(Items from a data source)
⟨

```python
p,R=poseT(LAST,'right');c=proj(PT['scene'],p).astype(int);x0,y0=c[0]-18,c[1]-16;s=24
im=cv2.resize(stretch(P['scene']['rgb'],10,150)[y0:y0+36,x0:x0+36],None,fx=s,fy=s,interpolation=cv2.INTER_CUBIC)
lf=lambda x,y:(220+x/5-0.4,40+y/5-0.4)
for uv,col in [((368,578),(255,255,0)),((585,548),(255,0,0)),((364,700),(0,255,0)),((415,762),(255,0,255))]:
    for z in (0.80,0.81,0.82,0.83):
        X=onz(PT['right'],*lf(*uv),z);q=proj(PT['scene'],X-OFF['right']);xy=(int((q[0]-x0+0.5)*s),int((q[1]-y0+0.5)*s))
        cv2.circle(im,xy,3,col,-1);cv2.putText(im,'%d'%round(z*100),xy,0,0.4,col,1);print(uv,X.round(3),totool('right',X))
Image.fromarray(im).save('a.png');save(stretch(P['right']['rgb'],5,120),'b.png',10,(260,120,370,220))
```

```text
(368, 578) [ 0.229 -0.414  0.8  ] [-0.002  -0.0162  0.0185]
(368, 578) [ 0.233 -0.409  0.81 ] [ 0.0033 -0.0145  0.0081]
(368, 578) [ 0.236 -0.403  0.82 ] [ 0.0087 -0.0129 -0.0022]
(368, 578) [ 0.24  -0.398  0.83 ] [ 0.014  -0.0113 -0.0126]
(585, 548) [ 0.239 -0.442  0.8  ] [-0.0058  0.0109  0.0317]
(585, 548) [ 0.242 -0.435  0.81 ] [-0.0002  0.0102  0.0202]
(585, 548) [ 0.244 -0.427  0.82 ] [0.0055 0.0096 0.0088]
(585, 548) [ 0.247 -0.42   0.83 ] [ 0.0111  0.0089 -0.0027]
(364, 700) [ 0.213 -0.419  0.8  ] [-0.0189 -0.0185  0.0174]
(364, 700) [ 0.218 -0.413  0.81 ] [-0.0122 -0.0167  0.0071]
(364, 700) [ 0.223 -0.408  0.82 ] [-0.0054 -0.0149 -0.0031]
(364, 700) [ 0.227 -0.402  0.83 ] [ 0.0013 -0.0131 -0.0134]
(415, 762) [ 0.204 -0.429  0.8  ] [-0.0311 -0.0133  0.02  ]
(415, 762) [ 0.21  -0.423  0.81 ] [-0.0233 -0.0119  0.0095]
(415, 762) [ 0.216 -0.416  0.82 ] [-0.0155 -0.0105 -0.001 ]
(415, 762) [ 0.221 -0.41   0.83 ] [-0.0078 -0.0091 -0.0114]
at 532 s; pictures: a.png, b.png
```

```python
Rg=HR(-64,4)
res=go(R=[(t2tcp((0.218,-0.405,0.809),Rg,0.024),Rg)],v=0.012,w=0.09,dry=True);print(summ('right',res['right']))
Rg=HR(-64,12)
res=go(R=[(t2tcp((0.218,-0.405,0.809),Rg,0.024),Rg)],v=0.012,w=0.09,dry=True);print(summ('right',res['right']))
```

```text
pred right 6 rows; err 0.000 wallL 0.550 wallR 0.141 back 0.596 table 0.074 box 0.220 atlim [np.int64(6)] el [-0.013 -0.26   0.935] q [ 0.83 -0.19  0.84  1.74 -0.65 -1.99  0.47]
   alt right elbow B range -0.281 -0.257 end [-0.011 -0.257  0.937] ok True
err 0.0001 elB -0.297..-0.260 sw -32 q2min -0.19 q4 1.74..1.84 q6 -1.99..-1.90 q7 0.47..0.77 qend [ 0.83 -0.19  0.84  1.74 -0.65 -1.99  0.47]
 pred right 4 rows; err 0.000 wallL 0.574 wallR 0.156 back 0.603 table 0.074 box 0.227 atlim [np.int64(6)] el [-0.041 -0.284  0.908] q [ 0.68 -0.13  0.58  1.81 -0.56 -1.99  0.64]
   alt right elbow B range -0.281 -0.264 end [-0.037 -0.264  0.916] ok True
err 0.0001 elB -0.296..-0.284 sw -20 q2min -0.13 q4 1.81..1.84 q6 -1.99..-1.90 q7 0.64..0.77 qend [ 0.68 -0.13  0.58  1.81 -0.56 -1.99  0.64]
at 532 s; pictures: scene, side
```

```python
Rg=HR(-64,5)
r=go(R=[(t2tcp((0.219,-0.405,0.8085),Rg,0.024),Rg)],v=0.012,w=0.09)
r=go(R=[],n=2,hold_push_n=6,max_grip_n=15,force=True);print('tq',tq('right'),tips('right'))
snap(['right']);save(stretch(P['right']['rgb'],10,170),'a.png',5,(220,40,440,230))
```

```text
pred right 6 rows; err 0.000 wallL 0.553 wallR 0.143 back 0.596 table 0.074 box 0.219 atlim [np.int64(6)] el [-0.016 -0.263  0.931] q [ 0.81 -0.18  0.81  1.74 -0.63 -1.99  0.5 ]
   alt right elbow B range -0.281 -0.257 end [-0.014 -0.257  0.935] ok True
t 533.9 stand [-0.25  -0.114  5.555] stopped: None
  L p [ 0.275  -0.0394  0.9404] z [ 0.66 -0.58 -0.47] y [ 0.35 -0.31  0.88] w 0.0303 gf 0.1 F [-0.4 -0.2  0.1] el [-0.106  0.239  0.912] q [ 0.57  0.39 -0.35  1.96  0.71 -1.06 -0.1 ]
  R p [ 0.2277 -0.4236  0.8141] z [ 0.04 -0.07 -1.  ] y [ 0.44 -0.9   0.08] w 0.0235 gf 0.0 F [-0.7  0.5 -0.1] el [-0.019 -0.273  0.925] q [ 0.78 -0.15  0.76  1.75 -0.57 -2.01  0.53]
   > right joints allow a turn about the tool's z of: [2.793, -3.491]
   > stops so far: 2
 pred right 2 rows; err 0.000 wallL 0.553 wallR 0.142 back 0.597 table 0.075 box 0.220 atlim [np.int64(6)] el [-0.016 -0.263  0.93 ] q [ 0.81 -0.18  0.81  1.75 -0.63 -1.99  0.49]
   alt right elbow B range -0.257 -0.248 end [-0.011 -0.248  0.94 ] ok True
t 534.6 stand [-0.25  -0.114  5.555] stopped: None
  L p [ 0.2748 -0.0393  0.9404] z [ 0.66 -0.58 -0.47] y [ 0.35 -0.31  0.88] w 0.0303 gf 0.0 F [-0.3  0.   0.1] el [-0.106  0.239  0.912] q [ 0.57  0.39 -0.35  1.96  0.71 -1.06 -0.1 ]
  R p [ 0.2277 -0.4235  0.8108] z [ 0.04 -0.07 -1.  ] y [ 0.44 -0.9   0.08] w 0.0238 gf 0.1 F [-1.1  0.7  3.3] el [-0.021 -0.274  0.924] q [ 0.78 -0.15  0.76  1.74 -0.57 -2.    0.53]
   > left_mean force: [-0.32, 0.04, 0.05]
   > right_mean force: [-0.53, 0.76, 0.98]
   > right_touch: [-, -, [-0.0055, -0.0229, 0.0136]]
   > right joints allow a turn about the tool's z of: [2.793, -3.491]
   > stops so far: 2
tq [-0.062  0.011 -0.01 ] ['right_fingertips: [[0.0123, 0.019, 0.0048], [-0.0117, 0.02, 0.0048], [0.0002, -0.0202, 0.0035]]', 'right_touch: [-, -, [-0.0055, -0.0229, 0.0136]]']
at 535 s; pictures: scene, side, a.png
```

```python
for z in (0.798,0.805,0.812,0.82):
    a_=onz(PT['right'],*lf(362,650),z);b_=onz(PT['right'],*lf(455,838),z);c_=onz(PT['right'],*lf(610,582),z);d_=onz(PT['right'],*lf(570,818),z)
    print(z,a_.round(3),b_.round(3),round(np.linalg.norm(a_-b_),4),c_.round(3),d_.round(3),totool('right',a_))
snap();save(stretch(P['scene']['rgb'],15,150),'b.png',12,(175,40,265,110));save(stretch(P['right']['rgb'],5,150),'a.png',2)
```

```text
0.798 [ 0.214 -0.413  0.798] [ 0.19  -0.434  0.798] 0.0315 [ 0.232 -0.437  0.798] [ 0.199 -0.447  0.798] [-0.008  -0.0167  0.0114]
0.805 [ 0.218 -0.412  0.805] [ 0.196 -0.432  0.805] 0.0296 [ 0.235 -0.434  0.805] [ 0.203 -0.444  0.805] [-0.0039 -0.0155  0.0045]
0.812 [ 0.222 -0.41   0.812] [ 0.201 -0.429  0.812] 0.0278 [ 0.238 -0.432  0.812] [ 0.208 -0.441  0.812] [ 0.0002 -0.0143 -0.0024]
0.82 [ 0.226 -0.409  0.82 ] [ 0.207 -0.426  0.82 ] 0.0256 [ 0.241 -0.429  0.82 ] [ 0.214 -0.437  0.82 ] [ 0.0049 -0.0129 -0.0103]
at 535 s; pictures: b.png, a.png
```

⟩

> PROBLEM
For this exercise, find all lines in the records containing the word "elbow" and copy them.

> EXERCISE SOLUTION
   alt right elbow B range -0.281 -0.257 end [-0.011 -0.257  0.937] ok True
   alt right elbow B range -0.281 -0.264 end [-0.037 -0.264  0.916] ok True
   alt right elbow B range -0.281 -0.257 end [-0.014 -0.257  0.935] ok True
   alt right elbow B range -0.257 -0.248 end [-0.011 -0.248  0.94 ] ok True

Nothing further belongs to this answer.